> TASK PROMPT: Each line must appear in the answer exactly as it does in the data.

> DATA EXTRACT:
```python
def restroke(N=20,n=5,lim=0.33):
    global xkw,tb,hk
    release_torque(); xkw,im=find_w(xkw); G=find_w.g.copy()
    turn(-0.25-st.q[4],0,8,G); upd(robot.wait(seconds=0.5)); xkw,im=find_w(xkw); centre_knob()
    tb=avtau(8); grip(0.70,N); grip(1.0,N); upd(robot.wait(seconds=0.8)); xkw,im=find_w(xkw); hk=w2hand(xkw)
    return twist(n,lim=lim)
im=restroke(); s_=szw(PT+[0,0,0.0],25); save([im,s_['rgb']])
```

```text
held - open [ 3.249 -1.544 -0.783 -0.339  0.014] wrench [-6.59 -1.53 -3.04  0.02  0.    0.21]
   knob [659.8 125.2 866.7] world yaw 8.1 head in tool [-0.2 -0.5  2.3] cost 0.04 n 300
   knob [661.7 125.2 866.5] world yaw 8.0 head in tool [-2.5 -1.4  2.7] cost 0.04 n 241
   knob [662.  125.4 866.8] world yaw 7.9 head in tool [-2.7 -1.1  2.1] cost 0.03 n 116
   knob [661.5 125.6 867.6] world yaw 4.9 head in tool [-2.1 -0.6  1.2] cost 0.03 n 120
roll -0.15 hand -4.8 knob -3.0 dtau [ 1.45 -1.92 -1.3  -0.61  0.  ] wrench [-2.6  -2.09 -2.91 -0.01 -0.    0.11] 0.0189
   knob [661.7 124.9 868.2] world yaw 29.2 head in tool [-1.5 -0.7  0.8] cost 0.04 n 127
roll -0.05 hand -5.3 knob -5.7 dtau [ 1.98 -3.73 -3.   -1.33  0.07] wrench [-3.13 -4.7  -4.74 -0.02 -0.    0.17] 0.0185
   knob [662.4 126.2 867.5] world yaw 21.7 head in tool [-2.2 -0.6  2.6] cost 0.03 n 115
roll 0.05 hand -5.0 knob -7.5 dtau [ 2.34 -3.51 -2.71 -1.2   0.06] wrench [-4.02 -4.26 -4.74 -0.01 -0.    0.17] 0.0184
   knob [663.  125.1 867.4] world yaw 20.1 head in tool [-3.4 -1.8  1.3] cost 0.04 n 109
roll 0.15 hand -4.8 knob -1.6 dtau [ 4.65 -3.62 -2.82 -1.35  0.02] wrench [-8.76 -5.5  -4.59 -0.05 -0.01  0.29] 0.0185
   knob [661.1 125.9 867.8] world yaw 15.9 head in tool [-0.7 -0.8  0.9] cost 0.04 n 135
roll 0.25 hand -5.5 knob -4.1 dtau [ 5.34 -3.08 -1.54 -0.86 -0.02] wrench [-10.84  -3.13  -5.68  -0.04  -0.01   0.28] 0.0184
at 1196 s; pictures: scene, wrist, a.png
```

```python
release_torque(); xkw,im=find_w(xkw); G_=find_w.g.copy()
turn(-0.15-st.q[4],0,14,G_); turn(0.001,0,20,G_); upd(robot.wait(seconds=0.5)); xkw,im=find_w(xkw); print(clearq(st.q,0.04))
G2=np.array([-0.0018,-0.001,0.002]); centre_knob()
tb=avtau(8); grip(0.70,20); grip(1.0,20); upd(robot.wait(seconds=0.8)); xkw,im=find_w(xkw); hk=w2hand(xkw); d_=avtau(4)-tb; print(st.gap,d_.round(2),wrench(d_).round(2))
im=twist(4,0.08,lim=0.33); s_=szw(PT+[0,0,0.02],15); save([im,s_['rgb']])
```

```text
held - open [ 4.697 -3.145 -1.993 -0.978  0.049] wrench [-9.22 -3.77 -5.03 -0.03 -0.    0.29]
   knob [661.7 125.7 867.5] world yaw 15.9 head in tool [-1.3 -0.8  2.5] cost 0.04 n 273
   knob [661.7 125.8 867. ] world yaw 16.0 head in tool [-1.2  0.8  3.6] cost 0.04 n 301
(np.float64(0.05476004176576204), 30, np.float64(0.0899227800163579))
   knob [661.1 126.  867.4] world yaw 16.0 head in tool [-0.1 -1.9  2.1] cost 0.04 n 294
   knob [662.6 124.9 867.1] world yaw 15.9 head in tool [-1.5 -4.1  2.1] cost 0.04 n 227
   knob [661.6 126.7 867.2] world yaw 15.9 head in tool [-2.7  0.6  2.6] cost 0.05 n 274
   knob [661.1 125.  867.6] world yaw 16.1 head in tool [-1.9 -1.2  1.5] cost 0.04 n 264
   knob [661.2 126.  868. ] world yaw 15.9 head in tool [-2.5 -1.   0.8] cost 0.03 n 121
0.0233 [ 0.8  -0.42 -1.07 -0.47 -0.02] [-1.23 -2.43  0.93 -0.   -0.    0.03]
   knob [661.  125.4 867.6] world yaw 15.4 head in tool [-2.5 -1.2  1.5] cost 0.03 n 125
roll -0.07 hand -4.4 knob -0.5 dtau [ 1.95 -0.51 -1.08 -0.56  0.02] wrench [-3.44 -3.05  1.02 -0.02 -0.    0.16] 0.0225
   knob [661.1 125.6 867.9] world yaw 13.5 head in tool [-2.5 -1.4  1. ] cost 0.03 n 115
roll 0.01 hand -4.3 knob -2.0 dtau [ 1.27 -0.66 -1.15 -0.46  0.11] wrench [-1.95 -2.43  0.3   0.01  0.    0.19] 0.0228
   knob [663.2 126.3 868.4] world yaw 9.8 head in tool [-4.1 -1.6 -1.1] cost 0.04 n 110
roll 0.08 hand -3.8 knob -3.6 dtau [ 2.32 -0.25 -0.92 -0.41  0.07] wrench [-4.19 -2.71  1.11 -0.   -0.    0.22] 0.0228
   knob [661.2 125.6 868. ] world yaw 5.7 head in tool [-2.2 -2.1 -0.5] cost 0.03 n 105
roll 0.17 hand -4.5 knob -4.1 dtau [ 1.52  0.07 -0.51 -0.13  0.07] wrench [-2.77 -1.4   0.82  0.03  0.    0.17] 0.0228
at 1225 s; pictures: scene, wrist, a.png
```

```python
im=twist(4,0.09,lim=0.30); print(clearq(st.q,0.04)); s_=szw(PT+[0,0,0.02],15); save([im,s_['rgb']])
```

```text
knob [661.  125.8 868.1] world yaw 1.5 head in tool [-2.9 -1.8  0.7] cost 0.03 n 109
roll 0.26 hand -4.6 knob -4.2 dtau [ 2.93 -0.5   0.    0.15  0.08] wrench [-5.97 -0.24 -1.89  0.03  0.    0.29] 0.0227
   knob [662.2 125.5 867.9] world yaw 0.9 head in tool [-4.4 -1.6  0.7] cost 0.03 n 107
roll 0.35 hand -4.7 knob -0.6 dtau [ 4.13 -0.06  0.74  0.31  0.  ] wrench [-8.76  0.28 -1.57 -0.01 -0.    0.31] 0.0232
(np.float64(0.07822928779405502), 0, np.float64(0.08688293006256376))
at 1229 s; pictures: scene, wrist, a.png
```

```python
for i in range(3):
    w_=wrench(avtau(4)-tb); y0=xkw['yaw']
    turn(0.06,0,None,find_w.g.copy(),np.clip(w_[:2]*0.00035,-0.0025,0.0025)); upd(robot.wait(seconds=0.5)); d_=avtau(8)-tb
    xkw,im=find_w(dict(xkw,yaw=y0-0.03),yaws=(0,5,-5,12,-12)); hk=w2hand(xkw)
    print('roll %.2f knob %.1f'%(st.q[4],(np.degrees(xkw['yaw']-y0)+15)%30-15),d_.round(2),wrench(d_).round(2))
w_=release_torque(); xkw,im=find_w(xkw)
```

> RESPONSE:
```python
def restroke(N=20,n=5,lim=0.33):
    global xkw,tb,hk
    release_torque(); xkw,im=find_w(xkw); G=find_w.g.copy()
    turn(-0.25-st.q[4],0,8,G); upd(robot.wait(seconds=0.5)); xkw,im=find_w(xkw); centre_knob()
    tb=avtau(8); grip(0.70,N); grip(1.0,N); upd(robot.wait(seconds=0.8)); xkw,im=find_w(xkw); hk=w2hand(xkw)
    return twist(n,lim=lim)
im=restroke(); s_=szw(PT+[0,0,0.0],25); save([im,s_['rgb']])
```

```text
held - open [ 3.249 -1.544 -0.783 -0.339  0.014] wrench [-6.59 -1.53 -3.04  0.02  0.    0.21]
   knob [659.8 125.2 866.7] world yaw 8.1 head in tool [-0.2 -0.5  2.3] cost 0.04 n 300
   knob [661.7 125.2 866.5] world yaw 8.0 head in tool [-2.5 -1.4  2.7] cost 0.04 n 241
   knob [662.  125.4 866.8] world yaw 7.9 head in tool [-2.7 -1.1  2.1] cost 0.03 n 116
   knob [661.5 125.6 867.6] world yaw 4.9 head in tool [-2.1 -0.6  1.2] cost 0.03 n 120
roll -0.15 hand -4.8 knob -3.0 dtau [ 1.45 -1.92 -1.3  -0.61  0.  ] wrench [-2.6  -2.09 -2.91 -0.01 -0.    0.11] 0.0189
   knob [661.7 124.9 868.2] world yaw 29.2 head in tool [-1.5 -0.7  0.8] cost 0.04 n 127
roll -0.05 hand -5.3 knob -5.7 dtau [ 1.98 -3.73 -3.   -1.33  0.07] wrench [-3.13 -4.7  -4.74 -0.02 -0.    0.17] 0.0185
   knob [662.4 126.2 867.5] world yaw 21.7 head in tool [-2.2 -0.6  2.6] cost 0.03 n 115
roll 0.05 hand -5.0 knob -7.5 dtau [ 2.34 -3.51 -2.71 -1.2   0.06] wrench [-4.02 -4.26 -4.74 -0.01 -0.    0.17] 0.0184
   knob [663.  125.1 867.4] world yaw 20.1 head in tool [-3.4 -1.8  1.3] cost 0.04 n 109
roll 0.15 hand -4.8 knob -1.6 dtau [ 4.65 -3.62 -2.82 -1.35  0.02] wrench [-8.76 -5.5  -4.59 -0.05 -0.01  0.29] 0.0185
   knob [661.1 125.9 867.8] world yaw 15.9 head in tool [-0.7 -0.8  0.9] cost 0.04 n 135
roll 0.25 hand -5.5 knob -4.1 dtau [ 5.34 -3.08 -1.54 -0.86 -0.02] wrench [-10.84  -3.13  -5.68  -0.04  -0.01   0.28] 0.0184
at 1196 s; pictures: scene, wrist, a.png
```

```python
release_torque(); xkw,im=find_w(xkw); G_=find_w.g.copy()
turn(-0.15-st.q[4],0,14,G_); turn(0.001,0,20,G_); upd(robot.wait(seconds=0.5)); xkw,im=find_w(xkw); print(clearq(st.q,0.04))
G2=np.array([-0.0018,-0.001,0.002]); centre_knob()
tb=avtau(8); grip(0.70,20); grip(1.0,20); upd(robot.wait(seconds=0.8)); xkw,im=find_w(xkw); hk=w2hand(xkw); d_=avtau(4)-tb; print(st.gap,d_.round(2),wrench(d_).round(2))
im=twist(4,0.08,lim=0.33); s_=szw(PT+[0,0,0.02],15); save([im,s_['rgb']])
```

```text
held - open [ 4.697 -3.145 -1.993 -0.978  0.049] wrench [-9.22 -3.77 -5.03 -0.03 -0.    0.29]
   knob [661.7 125.7 867.5] world yaw 15.9 head in tool [-1.3 -0.8  2.5] cost 0.04 n 273
   knob [661.7 125.8 867. ] world yaw 16.0 head in tool [-1.2  0.8  3.6] cost 0.04 n 301
(np.float64(0.05476004176576204), 30, np.float64(0.0899227800163579))
   knob [661.1 126.  867.4] world yaw 16.0 head in tool [-0.1 -1.9  2.1] cost 0.04 n 294
   knob [662.6 124.9 867.1] world yaw 15.9 head in tool [-1.5 -4.1  2.1] cost 0.04 n 227
   knob [661.6 126.7 867.2] world yaw 15.9 head in tool [-2.7  0.6  2.6] cost 0.05 n 274
   knob [661.1 125.  867.6] world yaw 16.1 head in tool [-1.9 -1.2  1.5] cost 0.04 n 264
   knob [661.2 126.  868. ] world yaw 15.9 head in tool [-2.5 -1.   0.8] cost 0.03 n 121
0.0233 [ 0.8  -0.42 -1.07 -0.47 -0.02] [-1.23 -2.43  0.93 -0.   -0.    0.03]
   knob [661.  125.4 867.6] world yaw 15.4 head in tool [-2.5 -1.2  1.5] cost 0.03 n 125
roll -0.07 hand -4.4 knob -0.5 dtau [ 1.95 -0.51 -1.08 -0.56  0.02] wrench [-3.44 -3.05  1.02 -0.02 -0.    0.16] 0.0225
   knob [661.1 125.6 867.9] world yaw 13.5 head in tool [-2.5 -1.4  1. ] cost 0.03 n 115
roll 0.01 hand -4.3 knob -2.0 dtau [ 1.27 -0.66 -1.15 -0.46  0.11] wrench [-1.95 -2.43  0.3   0.01  0.    0.19] 0.0228
   knob [663.2 126.3 868.4] world yaw 9.8 head in tool [-4.1 -1.6 -1.1] cost 0.04 n 110
roll 0.08 hand -3.8 knob -3.6 dtau [ 2.32 -0.25 -0.92 -0.41  0.07] wrench [-4.19 -2.71  1.11 -0.   -0.    0.22] 0.0228
   knob [661.2 125.6 868. ] world yaw 5.7 head in tool [-2.2 -2.1 -0.5] cost 0.03 n 105
roll 0.17 hand -4.5 knob -4.1 dtau [ 1.52  0.07 -0.51 -0.13  0.07] wrench [-2.77 -1.4   0.82  0.03  0.    0.17] 0.0228
at 1225 s; pictures: scene, wrist, a.png
```

```python
im=twist(4,0.09,lim=0.30); print(clearq(st.q,0.04)); s_=szw(PT+[0,0,0.02],15); save([im,s_['rgb']])
```

```text
knob [661.  125.8 868.1] world yaw 1.5 head in tool [-2.9 -1.8  0.7] cost 0.03 n 109
roll 0.26 hand -4.6 knob -4.2 dtau [ 2.93 -0.5   0.    0.15  0.08] wrench [-5.97 -0.24 -1.89  0.03  0.    0.29] 0.0227
   knob [662.2 125.5 867.9] world yaw 0.9 head in tool [-4.4 -1.6  0.7] cost 0.03 n 107
roll 0.35 hand -4.7 knob -0.6 dtau [ 4.13 -0.06  0.74  0.31  0.  ] wrench [-8.76  0.28 -1.57 -0.01 -0.    0.31] 0.0232
(np.float64(0.07822928779405502), 0, np.float64(0.08688293006256376))
at 1229 s; pictures: scene, wrist, a.png
```

```python
for i in range(3):
    w_=wrench(avtau(4)-tb); y0=xkw['yaw']
    turn(0.06,0,None,find_w.g.copy(),np.clip(w_[:2]*0.00035,-0.0025,0.0025)); upd(robot.wait(seconds=0.5)); d_=avtau(8)-tb
    xkw,im=find_w(dict(xkw,yaw=y0-0.03),yaws=(0,5,-5,12,-12)); hk=w2hand(xkw)
    print('roll %.2f knob %.1f'%(st.q[4],(np.degrees(xkw['yaw']-y0)+15)%30-15),d_.round(2),wrench(d_).round(2))
w_=release_torque(); xkw,im=find_w(xkw)
```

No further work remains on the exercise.